MUERTE DE UN GRAN POETA

El pasado sábado día 19 de Mayo, Beas amaneció triste porque se murió el gran poeta Manuel Gerardo Bando a los 70 años de edad. Su familia y todo el pueblo sintió mucho esta gran pérdida.A los 10-12 años escribió  su primer poema  titulado “El aguador” y tocaba  la guitarra desde los nueve años  de edad.

Manolo Gerardo compuso muchas sevillanas, el pasodoble de Beas y escribió varios libros, en el año 1991 salió a la luz su primer libro “Por el Agualuz del Sur” dedicado a Andalucía donde se demuestra su amor por esta tierra.

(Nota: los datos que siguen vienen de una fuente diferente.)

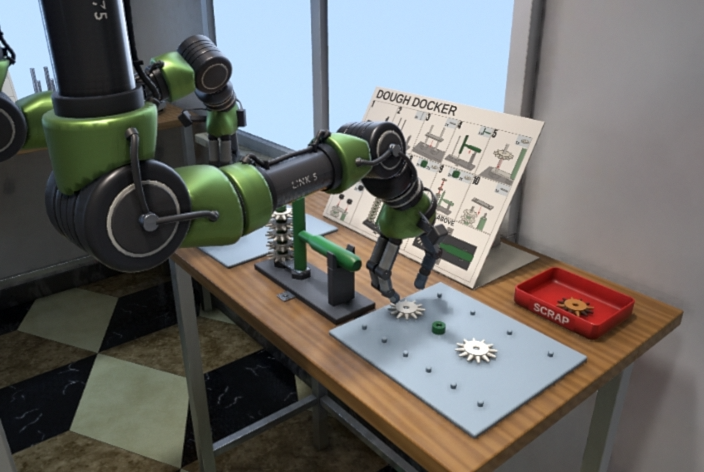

El pasado octubre en el día de Beas,  el ayuntamiento le dedicó un pequeño reconocimiento poniéndole al Parque de nuestro pueblo su nombre.

Alumnado de 1º

En cualquier comunidad existen personas que destacan por sus valores, por sus obras, por su carácter… De entre todas ellas la especialmente queridas por todo el colectivo son aquellas que destacan sin quererlo, sin buscarlo, sin             pretensiones, desde la humildad, Manuel         Gerardo Bando Beltrán es un claro ejemplo de ello y precisamente a consecuencia de este hecho, su pérdida      aúna a la comunidad, en este caso el pueblo de Beas, en un sentimiento de tristeza compartido sin excepciones.

 

Lamentablemente hemos tenido ejemplos       recientes de pérdidas dolorosas de personas muy      importantes para nuestro municipio. En este   caso, con   Manolo Gerardo se han ido el          sentimiento, la poesía, los cantares, el maestro…

 

Manolo era el maestro de nuestro pueblo.    Juglar delante del paso y poeta de “Los        Grifos”, como lo      definía su hermano Fernando en aquella         preciosa sevillana que compuso para “La Secta del Buen Toque”. Manolo fue maestro, de      profesión, enseñando a los niños/as, pero       también fue maestro de otros muchos campos, enseñando a los adultos a vivir en la poesía, el cante, el teatro o el carnaval.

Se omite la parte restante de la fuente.